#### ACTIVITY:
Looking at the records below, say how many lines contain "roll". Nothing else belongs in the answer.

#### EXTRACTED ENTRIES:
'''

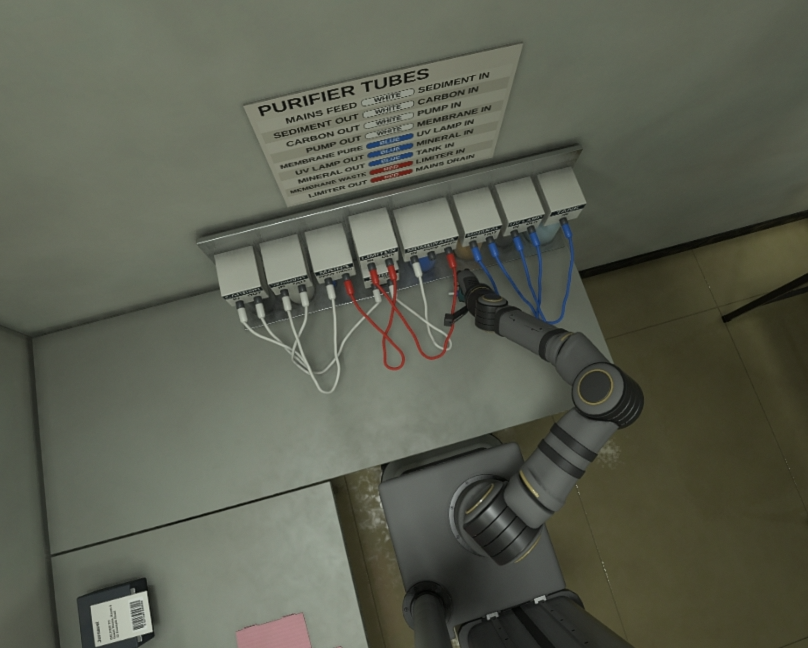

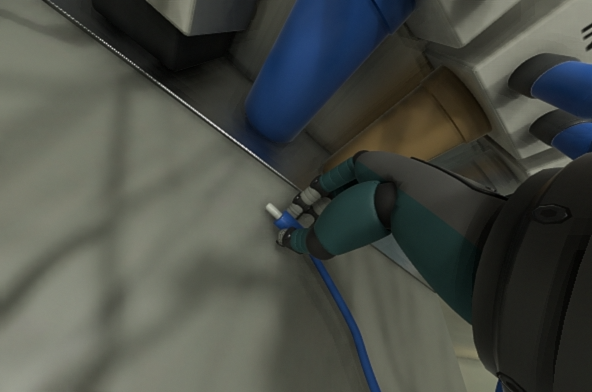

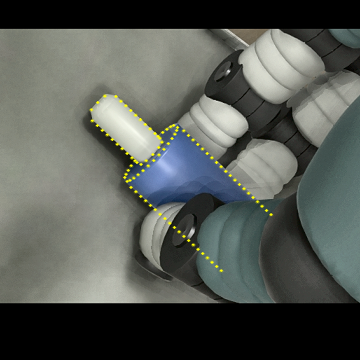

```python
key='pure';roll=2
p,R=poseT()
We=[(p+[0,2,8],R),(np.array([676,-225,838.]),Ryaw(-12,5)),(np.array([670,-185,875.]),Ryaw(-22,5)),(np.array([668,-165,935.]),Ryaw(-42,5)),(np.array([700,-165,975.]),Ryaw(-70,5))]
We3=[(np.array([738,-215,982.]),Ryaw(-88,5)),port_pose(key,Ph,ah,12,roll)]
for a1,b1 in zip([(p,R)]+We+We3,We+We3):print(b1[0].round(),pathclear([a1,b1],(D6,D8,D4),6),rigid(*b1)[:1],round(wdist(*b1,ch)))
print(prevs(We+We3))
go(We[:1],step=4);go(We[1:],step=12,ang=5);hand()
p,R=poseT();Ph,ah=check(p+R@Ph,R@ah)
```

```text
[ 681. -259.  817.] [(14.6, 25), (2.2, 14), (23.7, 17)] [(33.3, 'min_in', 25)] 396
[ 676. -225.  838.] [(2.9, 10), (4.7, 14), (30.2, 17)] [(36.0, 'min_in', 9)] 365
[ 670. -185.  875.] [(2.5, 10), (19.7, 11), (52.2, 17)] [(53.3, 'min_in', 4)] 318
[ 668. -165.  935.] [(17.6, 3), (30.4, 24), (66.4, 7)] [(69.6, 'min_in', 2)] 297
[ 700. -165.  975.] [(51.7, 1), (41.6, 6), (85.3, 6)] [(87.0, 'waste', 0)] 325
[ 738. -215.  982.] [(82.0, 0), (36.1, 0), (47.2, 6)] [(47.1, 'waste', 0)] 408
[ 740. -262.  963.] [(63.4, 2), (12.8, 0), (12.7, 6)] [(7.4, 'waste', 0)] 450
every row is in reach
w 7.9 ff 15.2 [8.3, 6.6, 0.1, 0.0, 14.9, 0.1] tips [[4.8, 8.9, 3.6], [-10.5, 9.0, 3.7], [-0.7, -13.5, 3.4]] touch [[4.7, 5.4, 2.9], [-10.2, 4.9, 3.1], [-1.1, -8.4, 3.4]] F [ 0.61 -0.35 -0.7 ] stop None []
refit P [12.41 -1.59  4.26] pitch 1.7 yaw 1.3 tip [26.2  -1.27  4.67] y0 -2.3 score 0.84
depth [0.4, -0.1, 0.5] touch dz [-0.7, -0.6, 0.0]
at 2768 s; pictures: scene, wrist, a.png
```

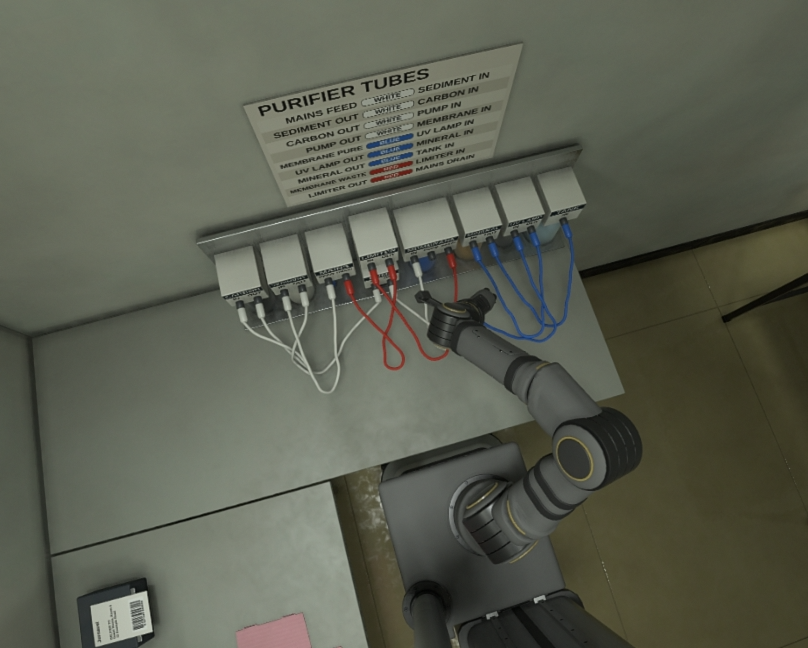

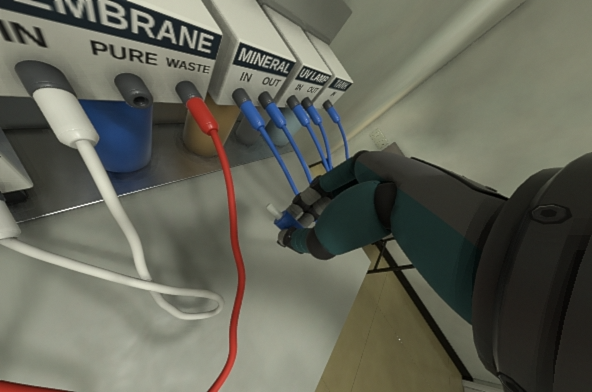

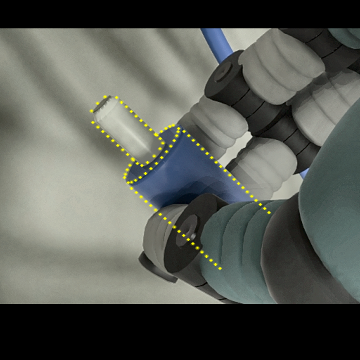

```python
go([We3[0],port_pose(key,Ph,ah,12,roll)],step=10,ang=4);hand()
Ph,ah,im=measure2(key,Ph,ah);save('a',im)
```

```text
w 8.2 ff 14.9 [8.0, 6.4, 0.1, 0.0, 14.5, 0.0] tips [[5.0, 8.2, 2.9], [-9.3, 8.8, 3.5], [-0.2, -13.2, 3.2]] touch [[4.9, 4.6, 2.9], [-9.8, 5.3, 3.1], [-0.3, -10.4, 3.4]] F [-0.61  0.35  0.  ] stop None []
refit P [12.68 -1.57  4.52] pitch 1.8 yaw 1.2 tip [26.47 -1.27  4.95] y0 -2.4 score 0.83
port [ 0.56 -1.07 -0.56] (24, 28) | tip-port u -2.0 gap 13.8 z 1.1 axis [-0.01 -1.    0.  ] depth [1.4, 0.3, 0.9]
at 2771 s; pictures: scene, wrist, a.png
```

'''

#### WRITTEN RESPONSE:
3